Even within FOWLP, there are multiple choices for integration. The main option today is so-called chip-first where the silicon is embedded in the polymer and the circuitry formed around it. Chip-last is now appearing on some packaging menus to handle situations where the manufacturer wants to be sure the package works before inserting an expensive SoC into it.

Intel, TSMC and others are now looking to 3D stacking of devices. Though it’s been a popular research topic for well over a decade, stacking has largely been confined to image sensors or package-on-package techniques where ultra-thin memories are combined in a single unit and integrated with the SoC using FOWLP.

High-bandwidth memory (HBM) uses through-silicon vias (TSVs) to interconnect DRAM die in a single stack but has found it hard to gain traction because of its high cost. Again, the AI industry is turning to it, but primarily using side-by-side integration using interposers. That trend is leading to a growth in the size of the interposer.

At the company’s symposium early this month, Jerry Tzou, director of the advanced packaging business at TSMC, said interposers that cover the area of two reticles are now ready and that a three-reticle option is likely to be qualified for production in 2022.

Thermal compatibility is a problem if DRAM is stacked directly on top of high-performance silicon.
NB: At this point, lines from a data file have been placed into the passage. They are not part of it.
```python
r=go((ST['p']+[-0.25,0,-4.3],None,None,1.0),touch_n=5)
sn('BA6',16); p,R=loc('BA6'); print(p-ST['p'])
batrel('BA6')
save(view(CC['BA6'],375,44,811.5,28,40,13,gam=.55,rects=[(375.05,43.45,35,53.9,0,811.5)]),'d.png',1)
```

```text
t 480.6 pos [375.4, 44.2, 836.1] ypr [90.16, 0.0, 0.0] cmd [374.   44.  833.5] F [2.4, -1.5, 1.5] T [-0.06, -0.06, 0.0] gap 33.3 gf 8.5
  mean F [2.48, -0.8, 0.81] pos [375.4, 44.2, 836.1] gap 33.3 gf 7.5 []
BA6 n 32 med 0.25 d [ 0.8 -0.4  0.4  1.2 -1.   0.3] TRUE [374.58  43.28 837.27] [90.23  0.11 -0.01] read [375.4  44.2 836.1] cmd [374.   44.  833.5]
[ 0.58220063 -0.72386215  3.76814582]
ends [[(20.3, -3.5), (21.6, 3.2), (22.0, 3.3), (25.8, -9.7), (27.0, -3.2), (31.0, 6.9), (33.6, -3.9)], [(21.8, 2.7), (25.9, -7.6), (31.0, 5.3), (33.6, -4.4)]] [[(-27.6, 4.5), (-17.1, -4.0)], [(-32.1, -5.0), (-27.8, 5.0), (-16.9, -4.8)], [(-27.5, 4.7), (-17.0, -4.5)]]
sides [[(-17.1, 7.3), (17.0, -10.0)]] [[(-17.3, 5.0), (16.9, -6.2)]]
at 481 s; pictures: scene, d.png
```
The hotspots need a higher refresh rate, which increases energy consumption and the need for cooling.

Instead, Badaroglu sees a brighter future for SRAM being stacked on top of processors for low-latency caches and working memory with DRAM used as bulk data memory mounted to the side. “We are seeing a significant trend on silicon interposer. With the larger area you pay more for the interposer but save on cooling cost,” Badaroglu says.
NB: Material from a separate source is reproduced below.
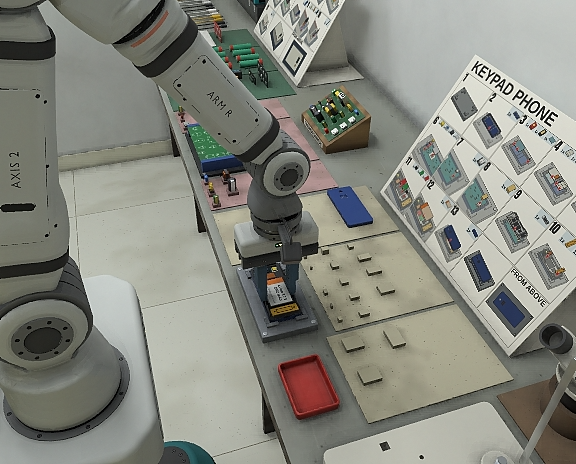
Die-level yield and its effect on the final packaged yield remains the big issue for those looking to cut costs with disaggregation. The Microelectronics Packaging and Test Engineering Council has run a series of seminars on heterogeneous integration with one topic underlining the problem that manufacturers of multichip modules have faced for a long time. In one of those seminars last year, Jan Vardaman, founder and president of TechSearch International, asked rhetorically “after 30 years why are we still talking about known good die?”. She pointed to a 1993 survey that identified the biggest barrier to multichip modules as being unable to identify defective unpackaged chips before assembly.

Wafer-level testing

One way to deal with the doubt is improved wafer-level testing, though this has its own problems. The pads are so small that misalignment with a probe is inevitable. One response being pursued in proposed standards such as IEEE P1838 is to put more test logic into the chiplets so that they can test most of their connections and use the probe contacts to report their success or failure rather than rely on the contact measurements directly.

Built-in self-test coupled with redundancy will deal with many failures where the target device is a processor or memory array though there will inevitably be situations where redundancy cannot help.

Process management will likely come into play with machine learning being used to track how well certain wafers or batches fare in the field and to tune fab operations to minimise problems that keep turning up. Among others, the IRDS team is developing recommendations to minimise the kinds of contamination that cause random defects. Dan Wilcox, director of process engineering at Page Southerland Page, says the yield group is using test wafers with circuits created by the More Moore group to identify which contaminants are the most problematic.

The packaging process need not wait until the final chips are in place to start testing. AMD’s recent work has involved progressively applying tests and measurements during assembly to weed out failures before they have committed too many expensive chips.

It is a learning process that has been going on for decades but which has suddenly accelerated and which, if successful, will provide an economically viable alternative to monolithic integration for a wider array of SoC projects.